Let’s compare the information criteria scores:
| Model | AIC | AICc | BIC |
|---|---|---|---|
| ETS(M,A,M) | 2838 | 2839 | 2908 |
| ETS(M,Ad,M) | 2844 | 2846 | 2918 |
The model with the damped trend has a higher AIC, AICc, and BIC. So, our champion indeed is ETS(M,A,M).
- Compare the RMSE of the one-step forecasts from the two methods. Which do you prefer?
8.8.c Solution
Okay, let’s compare the RMSE of the one-step forecasts from the two methods. One-step? I know accuracy() calculates the RMSE, but for a single step? Let’s see. Ah, accuracy(): Accuracy measures can be computed directly from models as the one-step-ahead fitted residuals are available.
# Non-damped
data |>
model(ets = ETS(Turnover ~ error("M") + trend("A") + season("M"))) |>
accuracy()# A tibble: 1 × 12
State Industry .model .type ME RMSE MAE MPE MAPE MASE RMSSE
<chr> <chr> <chr> <chr> <dbl> <dbl> <dbl> <dbl> <dbl> <dbl> <dbl>
1 Tasmania Electrical… ets Trai… -0.0114 1.33 0.944 -0.495 5.62 0.458 0.480
# ℹ 1 more variable: ACF1 <dbl># Damped
data |>
model(ets = ETS(Turnover ~ error("M") + trend("Ad") + season("M"))) |>
accuracy()# A tibble: 1 × 12
State Industry .model .type ME RMSE MAE MPE MAPE MASE RMSSE
<chr> <chr> <chr> <chr> <dbl> <dbl> <dbl> <dbl> <dbl> <dbl> <dbl>
1 Tasmania Electrical a… ets Trai… 0.0925 1.34 0.947 0.194 5.61 0.459 0.480
# ℹ 1 more variable: ACF1 <dbl>The RMSE of the non-damped model is 1.3333, while the RMSE of the damped model is 1.3351. So close! But the non-damped model has a slightly lower RMSE, so, if that is all I am basing my decision on, then I will opt for the non-damped model.
- Check that the residuals from the best method look like white noise.
8.8.d Solution
data |>
model(ets = ETS(Turnover ~ error("M") + trend("A") + season("M"))) |>
gg_tsresiduals()
Wow, the residuals are very normally distributed. And the ACF show a few lags at which the correlation coefficient is above or below the dotted line, but very minimally.
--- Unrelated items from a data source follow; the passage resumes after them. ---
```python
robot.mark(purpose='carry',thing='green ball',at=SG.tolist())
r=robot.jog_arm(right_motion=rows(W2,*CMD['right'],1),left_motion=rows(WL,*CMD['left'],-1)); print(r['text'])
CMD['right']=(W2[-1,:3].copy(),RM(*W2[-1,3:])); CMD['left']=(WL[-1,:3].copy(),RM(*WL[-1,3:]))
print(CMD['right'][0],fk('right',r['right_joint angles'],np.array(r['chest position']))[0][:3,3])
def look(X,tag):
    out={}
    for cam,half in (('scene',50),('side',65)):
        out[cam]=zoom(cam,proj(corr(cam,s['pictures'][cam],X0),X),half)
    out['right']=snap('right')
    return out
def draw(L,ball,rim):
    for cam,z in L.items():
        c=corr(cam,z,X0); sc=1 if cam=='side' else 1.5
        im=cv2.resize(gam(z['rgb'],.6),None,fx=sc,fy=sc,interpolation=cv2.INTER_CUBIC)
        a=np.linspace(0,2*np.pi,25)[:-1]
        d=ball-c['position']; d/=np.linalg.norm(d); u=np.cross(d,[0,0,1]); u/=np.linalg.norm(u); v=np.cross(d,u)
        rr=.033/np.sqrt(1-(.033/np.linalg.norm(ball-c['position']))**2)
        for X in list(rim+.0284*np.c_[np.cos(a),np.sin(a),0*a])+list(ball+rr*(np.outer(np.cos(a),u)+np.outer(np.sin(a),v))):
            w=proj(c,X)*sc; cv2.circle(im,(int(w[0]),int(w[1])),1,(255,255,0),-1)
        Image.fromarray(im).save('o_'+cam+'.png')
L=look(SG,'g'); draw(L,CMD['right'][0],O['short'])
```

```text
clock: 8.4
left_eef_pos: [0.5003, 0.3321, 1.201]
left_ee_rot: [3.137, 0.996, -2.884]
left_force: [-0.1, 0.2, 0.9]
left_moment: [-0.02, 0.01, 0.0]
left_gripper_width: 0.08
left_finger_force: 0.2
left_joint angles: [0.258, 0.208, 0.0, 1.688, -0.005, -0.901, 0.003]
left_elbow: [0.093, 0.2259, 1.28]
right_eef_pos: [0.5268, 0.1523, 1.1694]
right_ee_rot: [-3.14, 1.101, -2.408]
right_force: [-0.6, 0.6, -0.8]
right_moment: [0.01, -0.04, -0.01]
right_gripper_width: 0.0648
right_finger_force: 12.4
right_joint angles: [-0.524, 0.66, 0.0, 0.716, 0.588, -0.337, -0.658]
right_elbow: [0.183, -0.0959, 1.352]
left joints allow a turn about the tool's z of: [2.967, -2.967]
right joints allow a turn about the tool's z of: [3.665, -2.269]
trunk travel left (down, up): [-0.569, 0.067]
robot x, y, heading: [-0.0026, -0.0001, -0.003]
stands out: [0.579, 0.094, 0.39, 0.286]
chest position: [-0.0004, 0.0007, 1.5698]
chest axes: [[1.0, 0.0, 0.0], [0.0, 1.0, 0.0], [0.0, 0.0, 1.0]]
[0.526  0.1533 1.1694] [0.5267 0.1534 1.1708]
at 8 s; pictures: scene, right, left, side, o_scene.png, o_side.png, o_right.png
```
And the residual line plot looks like white noise. Let’s confirm by checking the mean.
c <- data |>
model(ets = ETS(Turnover ~ error("M") + trend("A") + season("M"))) |>
components()
mean(c$remainder, na.rm = TRUE)[1] 0.0004808833Alright! The mean is tiny. I’m comfortable calling it white noise.
- Now find the test set RMSE, while training the model to the end of 2010. Can you beat the seasonal naïve approach from Exercise 7 in Section 5.11?
8.9.e Solution
data |>
filter(year(Month) < 2011) |>
model(ets = ETS(Turnover ~ error("M") + trend("A") + season("M"))) |>
accuracy()# A tibble: 1 × 12
State Industry .model .type ME RMSE MAE MPE MAPE MASE RMSSE ACF1
<chr> <chr> <chr> <chr> <dbl> <dbl> <dbl> <dbl> <dbl> <dbl> <dbl> <dbl>
1 Tasm… Electri… ets Trai… 0.0293 1.14 0.823 -0.522 5.96 0.482 0.511 0.0471The RMSE of the test set above is ~1.144. The seasonal naïve approach from Exercise 7 in Section 5.11 had an RMSE of 2.24. So, yes indeed! We can beat the seasonal naïve approach.
Exercise 8.9
For the same retail data, try an STL decomposition applied to the Box-Cox transformed series, followed by ETS on the seasonally adjusted data. How does that compare with your best previous forecasts on the test set?
8.9 Solution
Find an optimized lambda for the Box-Cox transformation.
lambda <- data |>
features(Turnover, features = guerrero) |>
pull(lambda_guerrero)
data_t <- data |>
mutate(Turnover = box_cox(Turnover, lambda))
data_t |>
autoplot(Turnover)
Well, welly, welly, that’s done a pretty good job. Let’s try the STL decomposition. Actually, I’m not understanding what is being asked? What is the STL decomposition for? We have the transformed data. Let’s walk through it. Perhaps it will make sense?
decomped <- data_t |>
model(stl = STL(Turnover)) |>
components()Okay, I see the season_adjust data. But why aren’t we trying to use the S in ETS? All will be revealed. We shall use the season_adjust data with ETS.
decomped |>
select(season_adjust) |>
model(ets = ETS(season_adjust ~ error("M") + trend("A"))) |>
accuracy()# A tibble: 1 × 10
.model .type ME RMSE MAE MPE MAPE MASE RMSSE ACF1
<chr> <chr> <dbl> <dbl> <dbl> <dbl> <dbl> <dbl> <dbl> <dbl>
1 ets Training -0.00307 0.0930 0.0710 -0.156 2.31 0.396 0.415 0.0566The RMSE of 8.9.e is ~1.144. Our RMSE, calculated from our seasonally adjusted, box-cox transformed data is 0.093. Ladies and gentleman, we have a new champion. Well, all was revealed. There is wisdom behind the ways of our wiley professors.